The latter are among their new M performance parts catalogue, but it shows their commitment to lightweight motorcycles.
But in this drive for lighter weight for both better performance and economy, are they sacrificing structural integrity and safety?
Carbon fibre is a material consisting of thin, strong crystalline filaments of carbon, used as a strengthening material, especially in resins and ceramics.
It has been around for many years with early development in cars by Toyota and BMW.
Performance motorcycles have long offered various carbon fibre accessories, but nothing really structural.
Today’s carbon fibre is a lot better produced and BMW has shown that it can even be used in the frame.

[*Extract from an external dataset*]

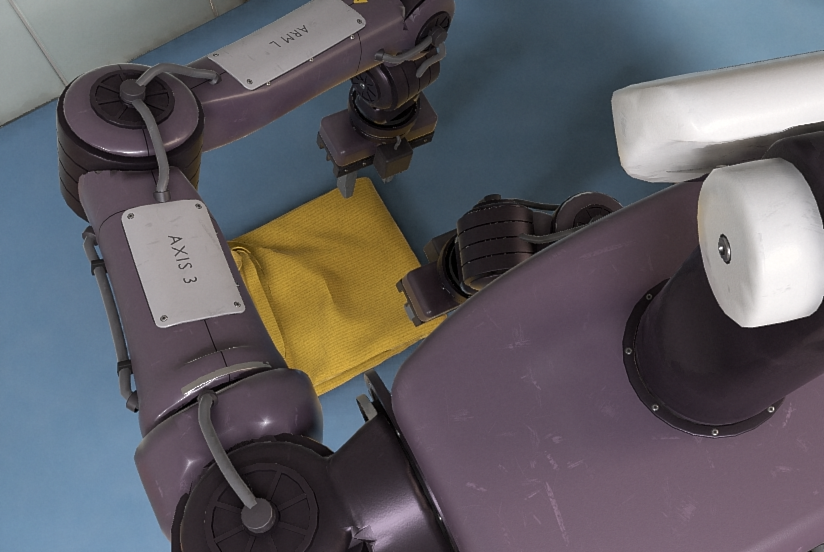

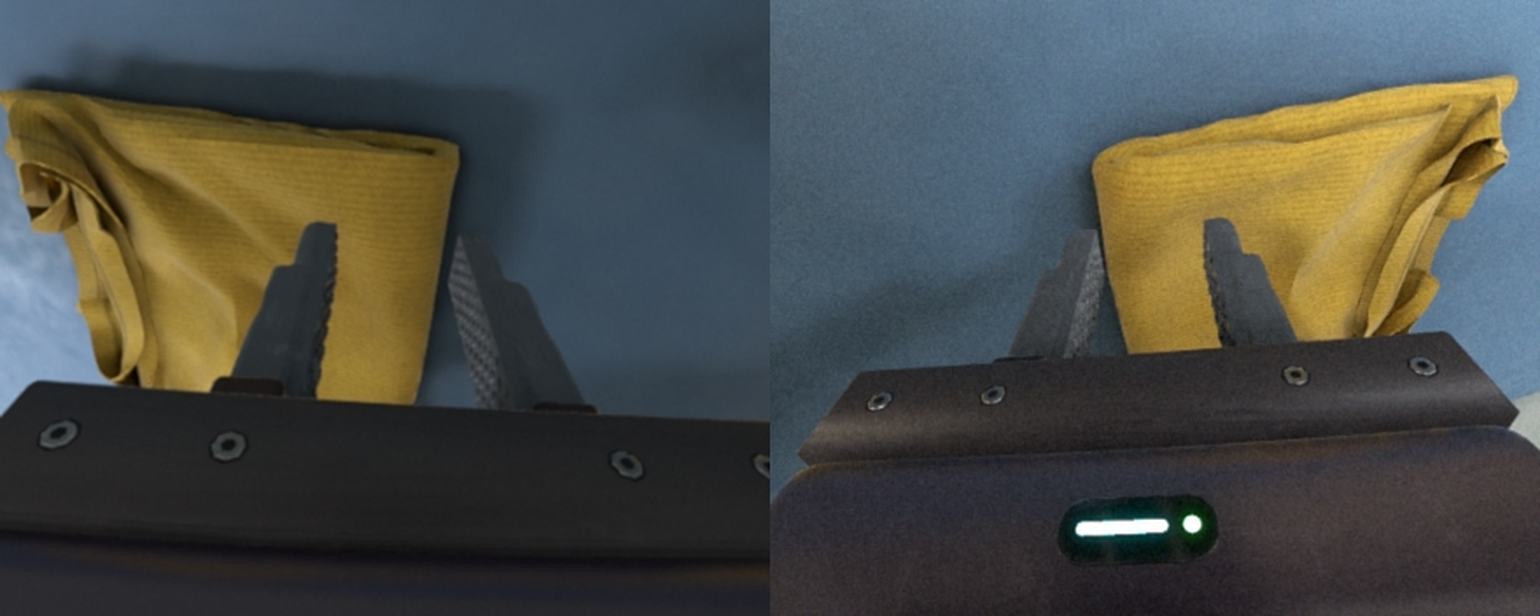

Many riders are still sceptical that it can withstand the unique physical punishment in a motorcycle.
Race engineer for Porsche and Supercars, Jeromy Moore, says that compared with ABS plastics, carbon is more brittle, but is lighter and stronger in that it takes a higher load until it fails.
“It can be used in combination with Kevlar which of course is used in bullet proof vests as it’s strong and impact resistant,” he says.
“There are also flexible resin systems out there now that allow movement under low loads and the parts return to original position.”
That seems to be what BMW Motorrad is doing with its swingarm which uses flex rather than a pivot.
Jeromy says Kevlar is not as stiff as carbon but still has higher stiffness-to-weight ratio than plastic.
As for how it stands up in a crash, Jeromy says it depends on the crash.
“Plastic will just deform and you may be able to repair it,” he says.
“A composite that has been deformed past its yield is throw away.
“It is more expensive and I think unless you are looking for the last tenths of a second around a track by shaving a few kilograms, on a road bike it’s just an expensive nicety.”